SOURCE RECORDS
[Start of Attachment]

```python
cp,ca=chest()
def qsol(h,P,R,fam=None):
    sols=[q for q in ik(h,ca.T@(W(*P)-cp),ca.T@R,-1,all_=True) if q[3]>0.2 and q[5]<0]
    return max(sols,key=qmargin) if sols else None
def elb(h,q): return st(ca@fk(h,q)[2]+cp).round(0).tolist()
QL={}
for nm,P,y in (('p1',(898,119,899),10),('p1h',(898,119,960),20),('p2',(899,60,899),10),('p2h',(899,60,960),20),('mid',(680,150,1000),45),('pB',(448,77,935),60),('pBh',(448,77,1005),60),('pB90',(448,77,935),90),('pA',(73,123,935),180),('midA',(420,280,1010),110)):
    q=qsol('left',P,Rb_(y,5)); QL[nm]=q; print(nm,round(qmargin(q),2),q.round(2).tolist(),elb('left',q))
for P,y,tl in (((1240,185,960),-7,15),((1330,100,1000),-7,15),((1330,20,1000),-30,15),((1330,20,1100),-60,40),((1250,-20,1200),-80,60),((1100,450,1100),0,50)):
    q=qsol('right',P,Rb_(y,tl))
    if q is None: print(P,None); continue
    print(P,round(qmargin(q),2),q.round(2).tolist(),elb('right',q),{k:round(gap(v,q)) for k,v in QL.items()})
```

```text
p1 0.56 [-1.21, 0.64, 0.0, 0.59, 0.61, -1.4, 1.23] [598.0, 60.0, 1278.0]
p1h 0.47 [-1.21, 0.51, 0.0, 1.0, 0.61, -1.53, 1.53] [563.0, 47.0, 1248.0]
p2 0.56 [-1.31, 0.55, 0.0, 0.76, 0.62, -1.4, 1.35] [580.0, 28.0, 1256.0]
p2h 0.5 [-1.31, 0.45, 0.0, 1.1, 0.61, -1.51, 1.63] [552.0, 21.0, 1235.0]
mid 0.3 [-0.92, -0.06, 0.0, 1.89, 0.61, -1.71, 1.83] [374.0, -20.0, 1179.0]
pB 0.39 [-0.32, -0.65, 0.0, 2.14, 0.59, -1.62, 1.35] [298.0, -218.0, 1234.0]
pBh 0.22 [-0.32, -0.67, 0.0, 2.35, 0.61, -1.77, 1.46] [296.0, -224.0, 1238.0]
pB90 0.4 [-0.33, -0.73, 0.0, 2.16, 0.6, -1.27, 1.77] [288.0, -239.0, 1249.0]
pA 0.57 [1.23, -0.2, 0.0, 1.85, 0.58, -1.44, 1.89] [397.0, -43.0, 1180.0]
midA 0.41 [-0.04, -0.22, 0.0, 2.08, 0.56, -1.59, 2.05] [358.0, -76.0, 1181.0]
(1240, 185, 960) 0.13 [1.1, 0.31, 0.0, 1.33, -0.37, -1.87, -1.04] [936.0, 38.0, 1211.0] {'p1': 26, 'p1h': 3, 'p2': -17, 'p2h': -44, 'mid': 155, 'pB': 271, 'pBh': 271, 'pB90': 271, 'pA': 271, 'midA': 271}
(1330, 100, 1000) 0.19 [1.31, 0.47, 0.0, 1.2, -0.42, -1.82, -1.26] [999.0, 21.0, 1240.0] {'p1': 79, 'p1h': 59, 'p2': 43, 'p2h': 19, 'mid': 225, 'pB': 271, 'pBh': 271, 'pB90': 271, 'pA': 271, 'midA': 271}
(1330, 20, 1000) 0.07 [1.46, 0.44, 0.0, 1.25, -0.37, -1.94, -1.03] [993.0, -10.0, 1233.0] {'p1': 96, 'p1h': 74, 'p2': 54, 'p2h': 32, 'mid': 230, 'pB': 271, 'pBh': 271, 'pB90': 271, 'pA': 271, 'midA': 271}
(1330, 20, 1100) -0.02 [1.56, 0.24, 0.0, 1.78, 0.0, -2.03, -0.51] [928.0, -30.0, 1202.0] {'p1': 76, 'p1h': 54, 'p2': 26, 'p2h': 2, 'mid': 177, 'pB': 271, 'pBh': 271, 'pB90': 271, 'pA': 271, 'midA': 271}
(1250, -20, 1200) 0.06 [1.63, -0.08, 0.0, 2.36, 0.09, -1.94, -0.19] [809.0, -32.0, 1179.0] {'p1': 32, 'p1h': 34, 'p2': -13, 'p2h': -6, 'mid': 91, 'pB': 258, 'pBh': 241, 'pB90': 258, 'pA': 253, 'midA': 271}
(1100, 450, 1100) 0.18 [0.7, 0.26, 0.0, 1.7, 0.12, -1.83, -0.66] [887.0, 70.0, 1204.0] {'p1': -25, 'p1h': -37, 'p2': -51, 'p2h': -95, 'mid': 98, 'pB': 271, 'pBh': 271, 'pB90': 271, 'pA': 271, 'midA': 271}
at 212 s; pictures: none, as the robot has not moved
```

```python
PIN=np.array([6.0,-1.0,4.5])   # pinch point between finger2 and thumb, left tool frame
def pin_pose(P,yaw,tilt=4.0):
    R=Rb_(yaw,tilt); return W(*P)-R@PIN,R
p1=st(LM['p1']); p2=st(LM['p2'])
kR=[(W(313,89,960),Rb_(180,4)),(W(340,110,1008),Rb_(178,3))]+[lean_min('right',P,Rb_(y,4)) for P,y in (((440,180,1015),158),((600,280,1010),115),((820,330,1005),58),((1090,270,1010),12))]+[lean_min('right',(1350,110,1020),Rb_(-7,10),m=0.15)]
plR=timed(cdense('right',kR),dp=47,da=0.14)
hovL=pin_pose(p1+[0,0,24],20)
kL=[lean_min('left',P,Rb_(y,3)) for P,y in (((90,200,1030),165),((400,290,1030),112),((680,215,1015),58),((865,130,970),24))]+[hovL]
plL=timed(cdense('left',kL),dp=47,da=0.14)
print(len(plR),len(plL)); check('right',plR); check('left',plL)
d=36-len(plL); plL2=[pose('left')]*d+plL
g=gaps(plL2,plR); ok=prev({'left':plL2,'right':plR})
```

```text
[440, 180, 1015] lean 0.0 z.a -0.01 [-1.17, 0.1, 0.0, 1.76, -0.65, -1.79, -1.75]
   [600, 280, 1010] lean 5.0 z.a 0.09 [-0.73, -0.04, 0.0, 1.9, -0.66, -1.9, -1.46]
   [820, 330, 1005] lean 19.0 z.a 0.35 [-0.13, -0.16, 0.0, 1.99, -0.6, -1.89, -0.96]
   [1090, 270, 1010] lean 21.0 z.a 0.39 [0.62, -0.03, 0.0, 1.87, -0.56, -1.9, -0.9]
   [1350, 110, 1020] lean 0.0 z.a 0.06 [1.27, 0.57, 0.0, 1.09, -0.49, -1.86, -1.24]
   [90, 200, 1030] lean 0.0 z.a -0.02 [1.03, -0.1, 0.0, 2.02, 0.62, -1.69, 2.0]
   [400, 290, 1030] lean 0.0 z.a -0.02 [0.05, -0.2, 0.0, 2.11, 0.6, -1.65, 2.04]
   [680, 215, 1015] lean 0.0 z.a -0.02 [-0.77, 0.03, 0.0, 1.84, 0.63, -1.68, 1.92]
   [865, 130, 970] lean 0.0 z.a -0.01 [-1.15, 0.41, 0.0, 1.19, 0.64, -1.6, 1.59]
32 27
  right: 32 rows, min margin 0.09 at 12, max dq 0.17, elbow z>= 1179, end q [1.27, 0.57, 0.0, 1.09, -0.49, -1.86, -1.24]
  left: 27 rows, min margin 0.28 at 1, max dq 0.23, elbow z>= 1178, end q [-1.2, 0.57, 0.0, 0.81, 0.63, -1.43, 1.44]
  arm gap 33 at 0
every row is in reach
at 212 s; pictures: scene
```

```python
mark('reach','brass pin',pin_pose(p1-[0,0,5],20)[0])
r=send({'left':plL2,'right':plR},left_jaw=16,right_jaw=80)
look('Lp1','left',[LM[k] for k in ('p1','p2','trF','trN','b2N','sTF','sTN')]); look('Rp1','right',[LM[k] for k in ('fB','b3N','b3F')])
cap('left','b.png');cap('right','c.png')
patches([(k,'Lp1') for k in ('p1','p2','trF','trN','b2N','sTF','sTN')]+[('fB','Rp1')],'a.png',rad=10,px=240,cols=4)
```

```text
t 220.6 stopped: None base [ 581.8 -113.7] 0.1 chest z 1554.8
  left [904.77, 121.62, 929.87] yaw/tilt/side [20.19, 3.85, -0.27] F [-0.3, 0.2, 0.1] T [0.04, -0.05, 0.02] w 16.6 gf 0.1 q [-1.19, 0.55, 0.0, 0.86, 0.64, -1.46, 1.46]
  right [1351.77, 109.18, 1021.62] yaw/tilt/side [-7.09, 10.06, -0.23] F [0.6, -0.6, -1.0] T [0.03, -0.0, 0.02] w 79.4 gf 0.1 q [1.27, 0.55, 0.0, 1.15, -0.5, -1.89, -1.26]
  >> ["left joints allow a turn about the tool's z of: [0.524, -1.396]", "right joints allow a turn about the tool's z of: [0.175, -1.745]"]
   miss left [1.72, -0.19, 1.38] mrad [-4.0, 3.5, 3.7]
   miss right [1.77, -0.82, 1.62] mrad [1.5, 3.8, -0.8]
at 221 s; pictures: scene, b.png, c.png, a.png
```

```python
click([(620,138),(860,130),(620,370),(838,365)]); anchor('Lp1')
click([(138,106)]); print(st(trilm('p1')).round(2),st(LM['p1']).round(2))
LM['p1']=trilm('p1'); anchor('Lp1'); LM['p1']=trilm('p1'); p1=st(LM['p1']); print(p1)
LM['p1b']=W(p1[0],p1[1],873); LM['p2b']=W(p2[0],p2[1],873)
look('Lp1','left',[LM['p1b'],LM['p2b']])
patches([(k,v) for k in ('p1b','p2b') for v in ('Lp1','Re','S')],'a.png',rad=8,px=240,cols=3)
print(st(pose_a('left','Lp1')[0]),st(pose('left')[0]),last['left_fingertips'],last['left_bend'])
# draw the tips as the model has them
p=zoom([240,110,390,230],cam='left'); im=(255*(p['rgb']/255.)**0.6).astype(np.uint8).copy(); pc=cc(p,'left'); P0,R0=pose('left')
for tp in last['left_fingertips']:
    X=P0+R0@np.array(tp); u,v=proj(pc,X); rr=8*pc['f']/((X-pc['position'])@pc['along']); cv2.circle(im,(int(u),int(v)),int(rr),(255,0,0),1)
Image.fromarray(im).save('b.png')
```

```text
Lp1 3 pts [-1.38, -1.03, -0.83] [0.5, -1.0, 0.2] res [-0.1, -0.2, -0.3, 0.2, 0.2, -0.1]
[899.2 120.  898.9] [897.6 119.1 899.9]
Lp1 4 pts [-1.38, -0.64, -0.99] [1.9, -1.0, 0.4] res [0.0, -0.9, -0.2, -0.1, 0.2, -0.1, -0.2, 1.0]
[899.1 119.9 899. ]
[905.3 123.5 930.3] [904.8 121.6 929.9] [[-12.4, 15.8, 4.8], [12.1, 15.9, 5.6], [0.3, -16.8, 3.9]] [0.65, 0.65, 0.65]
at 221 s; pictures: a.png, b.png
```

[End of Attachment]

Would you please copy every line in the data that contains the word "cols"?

patches([(k,'Lp1') for k in ('p1','p2','trF','trN','b2N','sTF','sTN')]+[('fB','Rp1')],'a.png',rad=10,px=240,cols=4)
patches([(k,v) for k in ('p1b','p2b') for v in ('Lp1','Re','S')],'a.png',rad=8,px=240,cols=3)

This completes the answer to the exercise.